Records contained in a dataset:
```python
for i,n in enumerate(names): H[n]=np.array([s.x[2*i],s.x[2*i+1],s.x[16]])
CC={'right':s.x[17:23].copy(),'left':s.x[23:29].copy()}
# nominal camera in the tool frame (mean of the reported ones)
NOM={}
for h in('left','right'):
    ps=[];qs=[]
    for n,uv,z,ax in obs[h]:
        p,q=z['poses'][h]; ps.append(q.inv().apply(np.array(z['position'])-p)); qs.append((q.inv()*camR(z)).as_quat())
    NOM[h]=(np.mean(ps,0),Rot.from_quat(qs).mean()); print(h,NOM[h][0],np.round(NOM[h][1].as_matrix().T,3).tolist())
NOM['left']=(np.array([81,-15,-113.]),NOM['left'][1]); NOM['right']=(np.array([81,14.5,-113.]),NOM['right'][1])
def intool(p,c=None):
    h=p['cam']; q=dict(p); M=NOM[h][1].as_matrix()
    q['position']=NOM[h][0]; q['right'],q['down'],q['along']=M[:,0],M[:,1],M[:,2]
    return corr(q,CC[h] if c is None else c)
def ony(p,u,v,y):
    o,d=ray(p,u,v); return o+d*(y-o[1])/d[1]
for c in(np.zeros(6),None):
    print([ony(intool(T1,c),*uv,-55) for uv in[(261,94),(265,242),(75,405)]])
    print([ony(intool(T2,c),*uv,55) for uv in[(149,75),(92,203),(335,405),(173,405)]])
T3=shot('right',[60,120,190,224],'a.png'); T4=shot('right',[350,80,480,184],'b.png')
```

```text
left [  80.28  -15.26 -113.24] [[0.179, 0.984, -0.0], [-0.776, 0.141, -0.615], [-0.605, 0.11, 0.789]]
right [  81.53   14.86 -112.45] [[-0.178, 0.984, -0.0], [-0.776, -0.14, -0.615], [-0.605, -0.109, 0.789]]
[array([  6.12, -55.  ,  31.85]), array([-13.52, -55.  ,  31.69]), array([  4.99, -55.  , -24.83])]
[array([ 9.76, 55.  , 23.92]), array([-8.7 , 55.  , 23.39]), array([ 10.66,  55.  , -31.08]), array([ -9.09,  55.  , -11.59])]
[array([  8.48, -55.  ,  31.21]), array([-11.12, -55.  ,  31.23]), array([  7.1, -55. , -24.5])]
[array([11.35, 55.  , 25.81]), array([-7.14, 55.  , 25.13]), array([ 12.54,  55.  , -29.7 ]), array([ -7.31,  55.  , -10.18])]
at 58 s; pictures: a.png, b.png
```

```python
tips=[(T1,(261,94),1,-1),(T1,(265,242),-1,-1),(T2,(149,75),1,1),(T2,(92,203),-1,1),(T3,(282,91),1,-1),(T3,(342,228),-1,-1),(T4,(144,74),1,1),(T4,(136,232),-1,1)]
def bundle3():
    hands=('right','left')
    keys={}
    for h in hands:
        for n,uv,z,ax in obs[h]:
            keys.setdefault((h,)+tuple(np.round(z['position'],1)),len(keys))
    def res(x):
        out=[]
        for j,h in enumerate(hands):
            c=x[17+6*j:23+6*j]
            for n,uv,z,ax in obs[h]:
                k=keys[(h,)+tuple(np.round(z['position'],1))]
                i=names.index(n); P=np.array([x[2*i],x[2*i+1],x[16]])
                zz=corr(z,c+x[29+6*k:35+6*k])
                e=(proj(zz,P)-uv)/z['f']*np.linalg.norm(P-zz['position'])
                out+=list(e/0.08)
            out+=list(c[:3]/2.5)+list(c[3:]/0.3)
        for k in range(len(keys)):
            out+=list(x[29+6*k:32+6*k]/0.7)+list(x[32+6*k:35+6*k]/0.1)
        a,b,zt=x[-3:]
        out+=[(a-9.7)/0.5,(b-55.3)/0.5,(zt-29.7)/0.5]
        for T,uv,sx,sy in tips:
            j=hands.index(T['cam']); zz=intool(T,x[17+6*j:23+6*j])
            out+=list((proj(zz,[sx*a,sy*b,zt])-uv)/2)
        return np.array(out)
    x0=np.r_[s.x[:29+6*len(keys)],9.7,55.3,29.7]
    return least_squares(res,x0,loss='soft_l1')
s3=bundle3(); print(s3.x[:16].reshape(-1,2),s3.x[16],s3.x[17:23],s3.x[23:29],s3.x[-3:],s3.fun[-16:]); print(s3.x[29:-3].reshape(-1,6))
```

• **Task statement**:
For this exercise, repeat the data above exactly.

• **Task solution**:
```python
for i,n in enumerate(names): H[n]=np.array([s.x[2*i],s.x[2*i+1],s.x[16]])
CC={'right':s.x[17:23].copy(),'left':s.x[23:29].copy()}
# nominal camera in the tool frame (mean of the reported ones)
NOM={}
for h in('left','right'):
    ps=[];qs=[]
    for n,uv,z,ax in obs[h]:
        p,q=z['poses'][h]; ps.append(q.inv().apply(np.array(z['position'])-p)); qs.append((q.inv()*camR(z)).as_quat())
    NOM[h]=(np.mean(ps,0),Rot.from_quat(qs).mean()); print(h,NOM[h][0],np.round(NOM[h][1].as_matrix().T,3).tolist())
NOM['left']=(np.array([81,-15,-113.]),NOM['left'][1]); NOM['right']=(np.array([81,14.5,-113.]),NOM['right'][1])
def intool(p,c=None):
    h=p['cam']; q=dict(p); M=NOM[h][1].as_matrix()
    q['position']=NOM[h][0]; q['right'],q['down'],q['along']=M[:,0],M[:,1],M[:,2]
    return corr(q,CC[h] if c is None else c)
def ony(p,u,v,y):
    o,d=ray(p,u,v); return o+d*(y-o[1])/d[1]
for c in(np.zeros(6),None):
    print([ony(intool(T1,c),*uv,-55) for uv in[(261,94),(265,242),(75,405)]])
    print([ony(intool(T2,c),*uv,55) for uv in[(149,75),(92,203),(335,405),(173,405)]])
T3=shot('right',[60,120,190,224],'a.png'); T4=shot('right',[350,80,480,184],'b.png')
```

```text
left [  80.28  -15.26 -113.24] [[0.179, 0.984, -0.0], [-0.776, 0.141, -0.615], [-0.605, 0.11, 0.789]]
right [  81.53   14.86 -112.45] [[-0.178, 0.984, -0.0], [-0.776, -0.14, -0.615], [-0.605, -0.109, 0.789]]
[array([  6.12, -55.  ,  31.85]), array([-13.52, -55.  ,  31.69]), array([  4.99, -55.  , -24.83])]
[array([ 9.76, 55.  , 23.92]), array([-8.7 , 55.  , 23.39]), array([ 10.66,  55.  , -31.08]), array([ -9.09,  55.  , -11.59])]
[array([  8.48, -55.  ,  31.21]), array([-11.12, -55.  ,  31.23]), array([  7.1, -55. , -24.5])]
[array([11.35, 55.  , 25.81]), array([-7.14, 55.  , 25.13]), array([ 12.54,  55.  , -29.7 ]), array([ -7.31,  55.  , -10.18])]
at 58 s; pictures: a.png, b.png
```

```python
tips=[(T1,(261,94),1,-1),(T1,(265,242),-1,-1),(T2,(149,75),1,1),(T2,(92,203),-1,1),(T3,(282,91),1,-1),(T3,(342,228),-1,-1),(T4,(144,74),1,1),(T4,(136,232),-1,1)]
def bundle3():
    hands=('right','left')
    keys={}
    for h in hands:
        for n,uv,z,ax in obs[h]:
            keys.setdefault((h,)+tuple(np.round(z['position'],1)),len(keys))
    def res(x):
        out=[]
        for j,h in enumerate(hands):
            c=x[17+6*j:23+6*j]
            for n,uv,z,ax in obs[h]:
                k=keys[(h,)+tuple(np.round(z['position'],1))]
                i=names.index(n); P=np.array([x[2*i],x[2*i+1],x[16]])
                zz=corr(z,c+x[29+6*k:35+6*k])
                e=(proj(zz,P)-uv)/z['f']*np.linalg.norm(P-zz['position'])
                out+=list(e/0.08)
            out+=list(c[:3]/2.5)+list(c[3:]/0.3)
        for k in range(len(keys)):
            out+=list(x[29+6*k:32+6*k]/0.7)+list(x[32+6*k:35+6*k]/0.1)
        a,b,zt=x[-3:]
        out+=[(a-9.7)/0.5,(b-55.3)/0.5,(zt-29.7)/0.5]
        for T,uv,sx,sy in tips:
            j=hands.index(T['cam']); zz=intool(T,x[17+6*j:23+6*j])
            out+=list((proj(zz,[sx*a,sy*b,zt])-uv)/2)
        return np.array(out)
    x0=np.r_[s.x[:29+6*len(keys)],9.7,55.3,29.7]
    return least_squares(res,x0,loss='soft_l1')
s3=bundle3(); print(s3.x[:16].reshape(-1,2),s3.x[16],s3.x[17:23],s3.x[23:29],s3.x[-3:],s3.fun[-16:]); print(s3.x[29:-3].reshape(-1,6))
```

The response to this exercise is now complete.